In the March 2016, issue of Journal of American History David Allyn reviewed Brian Hoffman’s “Naked: A Cultural History of American Nudism.” Allyn includes this quote by Hoffman:
  To grow and prosper in the United States, American nudism negotiated the fluid boundaries of sexual liberalism by architecting an appearance of respectable normalcy even as many of its early advocates supported sexual experimentation, radical politics, and homosexuality.
I recall Adult movie theaters in the 1950s and 1960s showing films of nudists seemingly devoid of sexuality playing volleyball and exercising.  Ironically, according to Hoffman, the family-oriented nature of the nudist movement became its greatest liability, “as officials have begun to worry loudly about the inherent potential for child exploitation at family-oriented nudist resorts.”
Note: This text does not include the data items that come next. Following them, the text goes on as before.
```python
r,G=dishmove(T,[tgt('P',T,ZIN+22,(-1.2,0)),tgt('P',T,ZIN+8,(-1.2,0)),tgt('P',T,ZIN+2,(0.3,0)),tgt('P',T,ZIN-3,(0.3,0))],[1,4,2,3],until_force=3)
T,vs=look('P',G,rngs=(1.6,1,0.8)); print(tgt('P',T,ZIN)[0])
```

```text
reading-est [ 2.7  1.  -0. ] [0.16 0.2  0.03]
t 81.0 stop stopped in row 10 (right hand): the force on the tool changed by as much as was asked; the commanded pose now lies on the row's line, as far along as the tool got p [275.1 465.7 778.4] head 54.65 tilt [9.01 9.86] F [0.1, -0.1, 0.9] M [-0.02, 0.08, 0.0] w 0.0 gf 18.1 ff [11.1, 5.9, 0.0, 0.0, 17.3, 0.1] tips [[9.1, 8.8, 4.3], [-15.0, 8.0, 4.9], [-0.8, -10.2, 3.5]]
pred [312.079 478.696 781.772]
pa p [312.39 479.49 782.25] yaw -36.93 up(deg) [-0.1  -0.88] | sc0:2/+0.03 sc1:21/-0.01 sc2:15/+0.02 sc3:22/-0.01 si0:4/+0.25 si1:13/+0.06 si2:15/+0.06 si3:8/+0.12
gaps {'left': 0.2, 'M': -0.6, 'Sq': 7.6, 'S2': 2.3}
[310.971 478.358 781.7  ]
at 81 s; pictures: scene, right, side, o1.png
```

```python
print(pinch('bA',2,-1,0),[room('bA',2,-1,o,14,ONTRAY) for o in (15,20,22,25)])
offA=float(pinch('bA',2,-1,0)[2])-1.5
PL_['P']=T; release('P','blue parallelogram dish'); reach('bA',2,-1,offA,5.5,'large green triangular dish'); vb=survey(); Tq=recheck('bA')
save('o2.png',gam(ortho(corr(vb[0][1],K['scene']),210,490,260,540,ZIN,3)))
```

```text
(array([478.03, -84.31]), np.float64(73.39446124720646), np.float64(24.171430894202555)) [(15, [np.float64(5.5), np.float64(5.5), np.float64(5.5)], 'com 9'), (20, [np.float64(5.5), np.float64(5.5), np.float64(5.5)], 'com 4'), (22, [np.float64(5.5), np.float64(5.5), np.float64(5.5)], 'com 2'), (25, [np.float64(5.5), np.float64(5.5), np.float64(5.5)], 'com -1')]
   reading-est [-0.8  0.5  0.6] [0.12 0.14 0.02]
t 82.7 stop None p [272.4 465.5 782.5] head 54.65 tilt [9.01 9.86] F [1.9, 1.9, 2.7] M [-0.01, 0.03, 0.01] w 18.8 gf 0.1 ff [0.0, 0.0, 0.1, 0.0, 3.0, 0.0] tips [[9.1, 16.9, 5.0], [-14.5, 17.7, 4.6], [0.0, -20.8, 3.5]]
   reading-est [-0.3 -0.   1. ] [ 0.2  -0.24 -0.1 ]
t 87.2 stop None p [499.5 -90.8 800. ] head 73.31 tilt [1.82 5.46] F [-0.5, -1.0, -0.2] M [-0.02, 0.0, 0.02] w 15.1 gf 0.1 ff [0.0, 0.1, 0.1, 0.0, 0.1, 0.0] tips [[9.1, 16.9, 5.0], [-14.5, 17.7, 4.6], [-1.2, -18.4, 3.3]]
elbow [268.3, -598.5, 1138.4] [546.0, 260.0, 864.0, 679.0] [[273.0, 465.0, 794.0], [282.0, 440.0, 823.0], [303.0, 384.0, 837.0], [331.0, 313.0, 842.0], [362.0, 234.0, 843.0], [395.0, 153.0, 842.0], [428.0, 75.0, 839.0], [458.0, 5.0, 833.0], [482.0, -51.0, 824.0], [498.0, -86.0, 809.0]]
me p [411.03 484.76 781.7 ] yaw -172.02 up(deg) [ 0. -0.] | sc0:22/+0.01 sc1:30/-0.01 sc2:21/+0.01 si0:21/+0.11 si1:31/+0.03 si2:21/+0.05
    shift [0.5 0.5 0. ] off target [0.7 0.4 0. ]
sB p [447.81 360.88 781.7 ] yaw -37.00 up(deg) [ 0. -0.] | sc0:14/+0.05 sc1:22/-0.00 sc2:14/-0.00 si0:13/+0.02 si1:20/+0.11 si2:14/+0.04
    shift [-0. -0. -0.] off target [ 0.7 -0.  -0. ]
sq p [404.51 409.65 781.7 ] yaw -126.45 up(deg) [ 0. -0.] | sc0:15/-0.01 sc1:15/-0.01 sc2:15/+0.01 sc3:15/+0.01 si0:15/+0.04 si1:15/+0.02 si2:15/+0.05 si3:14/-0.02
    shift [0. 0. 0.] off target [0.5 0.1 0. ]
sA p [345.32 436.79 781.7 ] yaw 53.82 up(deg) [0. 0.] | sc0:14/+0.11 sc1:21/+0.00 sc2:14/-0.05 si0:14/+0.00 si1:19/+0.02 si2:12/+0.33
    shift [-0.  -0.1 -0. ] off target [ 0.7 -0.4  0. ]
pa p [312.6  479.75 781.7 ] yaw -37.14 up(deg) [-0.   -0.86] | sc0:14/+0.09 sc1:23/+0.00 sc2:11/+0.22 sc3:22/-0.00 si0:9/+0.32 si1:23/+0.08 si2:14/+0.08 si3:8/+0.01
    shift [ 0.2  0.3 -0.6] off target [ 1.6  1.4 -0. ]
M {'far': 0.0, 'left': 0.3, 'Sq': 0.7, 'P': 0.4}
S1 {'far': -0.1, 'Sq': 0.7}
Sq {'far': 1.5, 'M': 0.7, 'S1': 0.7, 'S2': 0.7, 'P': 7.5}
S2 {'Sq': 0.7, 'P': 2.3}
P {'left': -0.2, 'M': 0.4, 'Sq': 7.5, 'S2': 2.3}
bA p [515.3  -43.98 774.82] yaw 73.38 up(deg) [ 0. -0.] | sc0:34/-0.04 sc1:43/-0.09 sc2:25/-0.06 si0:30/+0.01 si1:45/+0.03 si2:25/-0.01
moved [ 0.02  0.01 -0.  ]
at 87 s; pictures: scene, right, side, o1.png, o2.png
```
 above, drawing by Dale Fleming; below, "Dune Faun" by M.P. Waldron
In 2013 I wrote an article for South Shore Journal entitled “The Dune Faun: Diana of the Dunes’ Male Counterpart,” about a naked beachcomber whom author Webb Waldron encountered in the 1920s.  In a section titled “Au Naturel” I wrote:
      During the Roaring Twenties a group of intrepid young women living near Michigan City formed a group called the Dune Dancers.  According to area resident Don Van Vomen, “Their claim to fame, shocking in those days, was to dance on the beach in very shear veils.  One by one in the moonlight, as dusk was coming, they would release their veils until they were dancing nude.”  At this same time male clubs formed whose members embraced the physical culture movement and commonly disrobed when away from gawking strangers.  Some were open to those who embraced a gay or bisexual lifestyle.
      Nudism as a social movement spread from Germany to the United States during the 1920s as a healthy way of counterbalancing the stresses of modern industrialized, urban life.  In contrast with Europe, where social nudism eventually gained a large measure of acceptance, in America self-appointed guardians of morality viewed displays of nudity in a sexual context as immoral.  Even so, during the 1930s the largest nudist club in America, the Zoro Nature Park, opened in Northwest Indiana.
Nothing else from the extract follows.